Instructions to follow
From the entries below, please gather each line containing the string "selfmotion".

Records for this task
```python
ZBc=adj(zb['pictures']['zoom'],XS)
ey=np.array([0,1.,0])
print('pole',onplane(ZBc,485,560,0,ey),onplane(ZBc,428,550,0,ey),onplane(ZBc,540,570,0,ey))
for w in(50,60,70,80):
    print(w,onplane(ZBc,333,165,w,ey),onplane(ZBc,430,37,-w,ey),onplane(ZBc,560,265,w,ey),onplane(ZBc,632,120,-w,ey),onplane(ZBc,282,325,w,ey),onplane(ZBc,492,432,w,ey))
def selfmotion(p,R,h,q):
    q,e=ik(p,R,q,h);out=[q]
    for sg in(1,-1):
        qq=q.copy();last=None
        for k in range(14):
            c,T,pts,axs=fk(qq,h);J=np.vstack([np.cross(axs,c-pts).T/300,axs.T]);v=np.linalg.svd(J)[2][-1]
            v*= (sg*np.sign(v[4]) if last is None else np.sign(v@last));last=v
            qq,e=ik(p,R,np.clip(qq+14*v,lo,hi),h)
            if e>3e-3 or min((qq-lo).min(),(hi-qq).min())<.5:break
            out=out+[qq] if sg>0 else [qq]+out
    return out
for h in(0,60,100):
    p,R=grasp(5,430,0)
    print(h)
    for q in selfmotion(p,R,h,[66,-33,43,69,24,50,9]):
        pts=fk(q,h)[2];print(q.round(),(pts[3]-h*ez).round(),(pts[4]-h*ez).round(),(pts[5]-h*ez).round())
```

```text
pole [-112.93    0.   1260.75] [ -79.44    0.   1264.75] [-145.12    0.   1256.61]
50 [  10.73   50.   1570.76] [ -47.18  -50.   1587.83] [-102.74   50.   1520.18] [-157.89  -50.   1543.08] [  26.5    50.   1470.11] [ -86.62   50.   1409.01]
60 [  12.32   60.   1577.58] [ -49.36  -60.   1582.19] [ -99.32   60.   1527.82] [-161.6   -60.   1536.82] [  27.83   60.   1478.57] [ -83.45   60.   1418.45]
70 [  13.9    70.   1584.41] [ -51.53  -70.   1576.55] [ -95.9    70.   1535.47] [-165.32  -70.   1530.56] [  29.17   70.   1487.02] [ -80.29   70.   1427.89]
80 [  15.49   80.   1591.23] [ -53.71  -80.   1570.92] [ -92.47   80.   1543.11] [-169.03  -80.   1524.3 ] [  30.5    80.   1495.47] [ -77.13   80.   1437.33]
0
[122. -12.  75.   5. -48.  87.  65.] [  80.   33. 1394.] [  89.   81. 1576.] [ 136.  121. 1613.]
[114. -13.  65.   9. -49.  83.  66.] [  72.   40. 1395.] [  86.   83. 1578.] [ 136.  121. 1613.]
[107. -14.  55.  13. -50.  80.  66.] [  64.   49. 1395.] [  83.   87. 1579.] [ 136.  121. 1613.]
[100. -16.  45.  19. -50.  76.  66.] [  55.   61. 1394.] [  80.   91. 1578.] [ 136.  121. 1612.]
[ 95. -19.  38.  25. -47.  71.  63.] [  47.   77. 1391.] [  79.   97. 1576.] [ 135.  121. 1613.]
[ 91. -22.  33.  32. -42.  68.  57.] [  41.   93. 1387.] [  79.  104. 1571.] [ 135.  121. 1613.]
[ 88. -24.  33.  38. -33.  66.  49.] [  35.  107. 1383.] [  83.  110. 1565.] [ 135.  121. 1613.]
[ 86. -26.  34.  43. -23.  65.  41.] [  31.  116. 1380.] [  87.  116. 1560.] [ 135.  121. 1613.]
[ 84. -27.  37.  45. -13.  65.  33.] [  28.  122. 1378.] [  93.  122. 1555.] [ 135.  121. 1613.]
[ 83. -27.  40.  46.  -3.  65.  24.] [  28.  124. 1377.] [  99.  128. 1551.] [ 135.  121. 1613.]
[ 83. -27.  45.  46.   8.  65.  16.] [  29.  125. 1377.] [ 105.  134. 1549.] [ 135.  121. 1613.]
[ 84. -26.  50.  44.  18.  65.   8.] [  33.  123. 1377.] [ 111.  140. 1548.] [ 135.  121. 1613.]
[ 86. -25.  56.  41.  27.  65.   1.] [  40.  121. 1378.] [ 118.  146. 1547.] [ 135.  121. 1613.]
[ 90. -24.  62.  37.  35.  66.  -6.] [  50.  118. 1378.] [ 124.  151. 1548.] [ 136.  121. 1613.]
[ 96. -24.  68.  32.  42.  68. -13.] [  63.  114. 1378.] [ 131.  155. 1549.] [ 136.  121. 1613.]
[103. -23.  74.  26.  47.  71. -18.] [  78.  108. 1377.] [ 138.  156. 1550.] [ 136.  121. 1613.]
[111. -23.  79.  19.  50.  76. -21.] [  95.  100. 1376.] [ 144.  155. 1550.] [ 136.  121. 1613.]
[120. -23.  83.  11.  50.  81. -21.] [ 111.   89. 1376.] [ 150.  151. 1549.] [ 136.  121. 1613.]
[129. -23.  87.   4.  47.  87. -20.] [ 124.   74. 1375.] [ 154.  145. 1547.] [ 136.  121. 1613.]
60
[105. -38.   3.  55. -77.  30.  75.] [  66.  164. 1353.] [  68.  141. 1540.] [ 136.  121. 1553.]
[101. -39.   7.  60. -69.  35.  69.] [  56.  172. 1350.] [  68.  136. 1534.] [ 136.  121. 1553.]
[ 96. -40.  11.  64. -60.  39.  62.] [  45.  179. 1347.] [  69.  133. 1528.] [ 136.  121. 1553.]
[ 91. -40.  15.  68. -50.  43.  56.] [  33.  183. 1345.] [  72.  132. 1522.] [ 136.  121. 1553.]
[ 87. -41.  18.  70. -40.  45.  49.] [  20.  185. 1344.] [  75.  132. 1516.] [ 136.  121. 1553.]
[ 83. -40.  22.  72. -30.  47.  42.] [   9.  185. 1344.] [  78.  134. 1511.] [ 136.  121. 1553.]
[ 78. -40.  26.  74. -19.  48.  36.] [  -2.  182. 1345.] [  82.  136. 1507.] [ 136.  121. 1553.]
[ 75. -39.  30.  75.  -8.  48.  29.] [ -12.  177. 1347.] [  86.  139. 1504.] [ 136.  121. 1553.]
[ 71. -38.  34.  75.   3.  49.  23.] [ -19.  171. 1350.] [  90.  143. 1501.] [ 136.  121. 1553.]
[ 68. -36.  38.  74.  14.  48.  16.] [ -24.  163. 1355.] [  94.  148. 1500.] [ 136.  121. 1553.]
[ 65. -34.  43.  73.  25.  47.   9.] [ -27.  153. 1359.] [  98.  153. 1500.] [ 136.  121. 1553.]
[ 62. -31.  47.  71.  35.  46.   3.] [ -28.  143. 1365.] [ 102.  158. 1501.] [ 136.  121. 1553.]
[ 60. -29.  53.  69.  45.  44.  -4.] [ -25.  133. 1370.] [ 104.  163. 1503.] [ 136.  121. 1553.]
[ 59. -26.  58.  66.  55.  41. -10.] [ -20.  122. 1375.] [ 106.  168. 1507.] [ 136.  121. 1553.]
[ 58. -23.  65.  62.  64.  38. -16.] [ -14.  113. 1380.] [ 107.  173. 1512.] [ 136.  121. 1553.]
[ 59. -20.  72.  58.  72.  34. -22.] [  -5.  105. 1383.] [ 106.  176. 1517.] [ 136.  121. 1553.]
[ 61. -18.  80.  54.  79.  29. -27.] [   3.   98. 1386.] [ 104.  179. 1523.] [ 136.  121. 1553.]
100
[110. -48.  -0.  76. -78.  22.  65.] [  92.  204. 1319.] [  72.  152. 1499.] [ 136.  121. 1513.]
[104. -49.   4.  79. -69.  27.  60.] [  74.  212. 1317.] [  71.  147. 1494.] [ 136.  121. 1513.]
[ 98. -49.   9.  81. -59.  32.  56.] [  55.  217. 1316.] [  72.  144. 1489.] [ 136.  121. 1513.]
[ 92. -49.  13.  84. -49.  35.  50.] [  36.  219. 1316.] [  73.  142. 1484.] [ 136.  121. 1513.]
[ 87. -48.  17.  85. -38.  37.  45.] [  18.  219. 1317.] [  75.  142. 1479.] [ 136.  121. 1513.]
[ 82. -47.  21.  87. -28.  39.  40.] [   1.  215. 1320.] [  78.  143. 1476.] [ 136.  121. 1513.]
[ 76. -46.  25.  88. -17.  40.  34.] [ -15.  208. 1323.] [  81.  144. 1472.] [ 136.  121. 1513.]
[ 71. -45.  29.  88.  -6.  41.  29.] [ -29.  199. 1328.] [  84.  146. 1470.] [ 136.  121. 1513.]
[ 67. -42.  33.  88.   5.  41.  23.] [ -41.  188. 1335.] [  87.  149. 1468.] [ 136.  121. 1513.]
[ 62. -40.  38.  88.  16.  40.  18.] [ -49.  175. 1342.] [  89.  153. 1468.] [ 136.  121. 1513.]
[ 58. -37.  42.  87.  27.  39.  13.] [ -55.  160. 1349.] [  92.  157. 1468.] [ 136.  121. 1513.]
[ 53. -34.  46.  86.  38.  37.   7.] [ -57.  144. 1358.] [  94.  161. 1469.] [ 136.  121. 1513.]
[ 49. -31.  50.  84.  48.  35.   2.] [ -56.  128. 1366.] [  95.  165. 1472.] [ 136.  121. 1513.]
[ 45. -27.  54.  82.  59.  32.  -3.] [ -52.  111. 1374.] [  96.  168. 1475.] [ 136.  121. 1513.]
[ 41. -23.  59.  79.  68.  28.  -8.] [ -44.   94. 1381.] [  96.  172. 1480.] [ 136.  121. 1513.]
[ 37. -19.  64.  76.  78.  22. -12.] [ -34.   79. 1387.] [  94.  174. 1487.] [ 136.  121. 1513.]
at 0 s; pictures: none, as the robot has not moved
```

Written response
def selfmotion(p,R,h,q):
    for q in selfmotion(p,R,h,[66,-33,43,69,24,50,9]):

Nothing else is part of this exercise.